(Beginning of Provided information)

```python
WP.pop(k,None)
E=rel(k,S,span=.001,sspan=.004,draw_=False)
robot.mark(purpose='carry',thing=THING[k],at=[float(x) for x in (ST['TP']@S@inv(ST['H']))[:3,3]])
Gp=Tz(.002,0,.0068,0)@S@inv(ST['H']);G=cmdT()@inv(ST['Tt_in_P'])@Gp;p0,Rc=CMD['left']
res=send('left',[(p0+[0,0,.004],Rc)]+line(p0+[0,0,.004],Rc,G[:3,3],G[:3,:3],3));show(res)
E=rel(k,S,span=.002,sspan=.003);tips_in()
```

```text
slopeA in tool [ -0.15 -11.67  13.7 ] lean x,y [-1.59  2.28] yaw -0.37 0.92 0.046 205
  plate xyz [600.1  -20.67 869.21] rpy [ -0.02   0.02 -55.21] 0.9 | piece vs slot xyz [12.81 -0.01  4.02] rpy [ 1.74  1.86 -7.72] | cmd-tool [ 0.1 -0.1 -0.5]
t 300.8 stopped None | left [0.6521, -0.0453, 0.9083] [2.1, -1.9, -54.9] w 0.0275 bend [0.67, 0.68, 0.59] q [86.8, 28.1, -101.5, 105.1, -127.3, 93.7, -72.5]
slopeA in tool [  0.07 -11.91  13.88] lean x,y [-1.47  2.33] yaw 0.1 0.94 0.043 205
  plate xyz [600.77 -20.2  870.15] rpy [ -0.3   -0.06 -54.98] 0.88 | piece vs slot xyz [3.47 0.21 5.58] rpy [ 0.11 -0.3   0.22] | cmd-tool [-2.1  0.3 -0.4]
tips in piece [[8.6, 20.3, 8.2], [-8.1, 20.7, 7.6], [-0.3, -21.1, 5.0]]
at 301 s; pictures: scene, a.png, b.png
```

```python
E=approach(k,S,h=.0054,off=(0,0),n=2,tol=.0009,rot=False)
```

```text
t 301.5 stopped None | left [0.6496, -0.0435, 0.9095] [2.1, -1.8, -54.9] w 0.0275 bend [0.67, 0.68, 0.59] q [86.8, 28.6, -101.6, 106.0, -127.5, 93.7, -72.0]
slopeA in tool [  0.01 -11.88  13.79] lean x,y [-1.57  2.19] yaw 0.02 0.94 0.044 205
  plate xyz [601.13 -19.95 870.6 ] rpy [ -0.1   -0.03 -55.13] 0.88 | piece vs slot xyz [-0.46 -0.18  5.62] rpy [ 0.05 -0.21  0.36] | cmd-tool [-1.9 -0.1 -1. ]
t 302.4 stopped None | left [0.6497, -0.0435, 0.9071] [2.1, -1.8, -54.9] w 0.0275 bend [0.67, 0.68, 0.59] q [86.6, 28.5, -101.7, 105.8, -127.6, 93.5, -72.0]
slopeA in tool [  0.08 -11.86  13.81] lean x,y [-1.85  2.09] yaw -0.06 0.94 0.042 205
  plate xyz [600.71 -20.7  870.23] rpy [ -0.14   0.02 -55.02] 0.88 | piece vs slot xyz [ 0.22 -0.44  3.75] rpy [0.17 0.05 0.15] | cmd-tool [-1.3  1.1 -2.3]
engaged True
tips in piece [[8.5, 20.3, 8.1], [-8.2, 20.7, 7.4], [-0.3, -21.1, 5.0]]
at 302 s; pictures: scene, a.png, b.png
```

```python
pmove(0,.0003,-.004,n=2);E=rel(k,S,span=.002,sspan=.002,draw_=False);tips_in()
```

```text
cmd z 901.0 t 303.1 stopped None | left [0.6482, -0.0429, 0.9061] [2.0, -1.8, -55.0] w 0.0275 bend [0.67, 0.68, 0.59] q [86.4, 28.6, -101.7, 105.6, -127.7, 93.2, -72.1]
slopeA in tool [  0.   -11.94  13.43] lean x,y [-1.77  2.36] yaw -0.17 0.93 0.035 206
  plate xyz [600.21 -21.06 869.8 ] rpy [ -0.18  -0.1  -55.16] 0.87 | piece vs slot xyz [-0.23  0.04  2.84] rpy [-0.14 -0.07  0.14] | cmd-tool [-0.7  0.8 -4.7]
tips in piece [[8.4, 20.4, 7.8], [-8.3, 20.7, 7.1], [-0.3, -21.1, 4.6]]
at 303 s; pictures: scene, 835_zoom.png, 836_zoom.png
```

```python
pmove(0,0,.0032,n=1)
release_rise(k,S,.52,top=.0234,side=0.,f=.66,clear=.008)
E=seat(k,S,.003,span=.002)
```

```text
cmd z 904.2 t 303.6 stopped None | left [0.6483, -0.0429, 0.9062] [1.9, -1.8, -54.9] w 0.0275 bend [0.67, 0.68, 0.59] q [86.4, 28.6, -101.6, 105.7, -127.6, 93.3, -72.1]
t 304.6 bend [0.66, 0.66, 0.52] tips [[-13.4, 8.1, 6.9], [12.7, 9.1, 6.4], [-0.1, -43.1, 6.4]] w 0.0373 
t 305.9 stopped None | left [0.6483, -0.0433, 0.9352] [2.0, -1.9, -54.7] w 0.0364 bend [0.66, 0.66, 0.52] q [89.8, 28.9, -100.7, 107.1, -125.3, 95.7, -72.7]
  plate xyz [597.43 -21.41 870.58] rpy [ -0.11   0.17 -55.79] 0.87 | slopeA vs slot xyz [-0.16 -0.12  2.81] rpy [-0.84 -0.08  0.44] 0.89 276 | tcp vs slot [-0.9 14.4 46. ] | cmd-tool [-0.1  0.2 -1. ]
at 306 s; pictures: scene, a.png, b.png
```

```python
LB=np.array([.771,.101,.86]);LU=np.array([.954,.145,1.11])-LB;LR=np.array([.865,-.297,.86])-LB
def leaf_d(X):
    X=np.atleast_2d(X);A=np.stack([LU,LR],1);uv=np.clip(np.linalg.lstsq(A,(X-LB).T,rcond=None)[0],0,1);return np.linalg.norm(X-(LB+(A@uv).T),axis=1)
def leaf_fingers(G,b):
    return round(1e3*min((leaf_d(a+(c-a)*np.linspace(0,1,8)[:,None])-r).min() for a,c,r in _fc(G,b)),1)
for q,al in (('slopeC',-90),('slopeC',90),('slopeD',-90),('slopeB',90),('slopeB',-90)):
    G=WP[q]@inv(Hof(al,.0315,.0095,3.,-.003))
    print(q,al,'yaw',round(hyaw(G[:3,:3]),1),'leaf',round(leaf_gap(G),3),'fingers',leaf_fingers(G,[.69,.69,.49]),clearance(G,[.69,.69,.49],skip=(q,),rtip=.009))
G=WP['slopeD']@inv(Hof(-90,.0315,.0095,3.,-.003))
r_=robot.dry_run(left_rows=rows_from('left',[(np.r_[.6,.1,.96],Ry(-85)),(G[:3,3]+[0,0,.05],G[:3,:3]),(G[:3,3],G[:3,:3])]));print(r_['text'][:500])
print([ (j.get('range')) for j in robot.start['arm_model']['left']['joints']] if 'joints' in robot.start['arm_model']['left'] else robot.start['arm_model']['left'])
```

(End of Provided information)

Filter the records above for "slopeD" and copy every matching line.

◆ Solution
for q,al in (('slopeC',-90),('slopeC',90),('slopeD',-90),('slopeB',90),('slopeB',-90)):
G=WP['slopeD']@inv(Hof(-90,.0315,.0095,3.,-.003))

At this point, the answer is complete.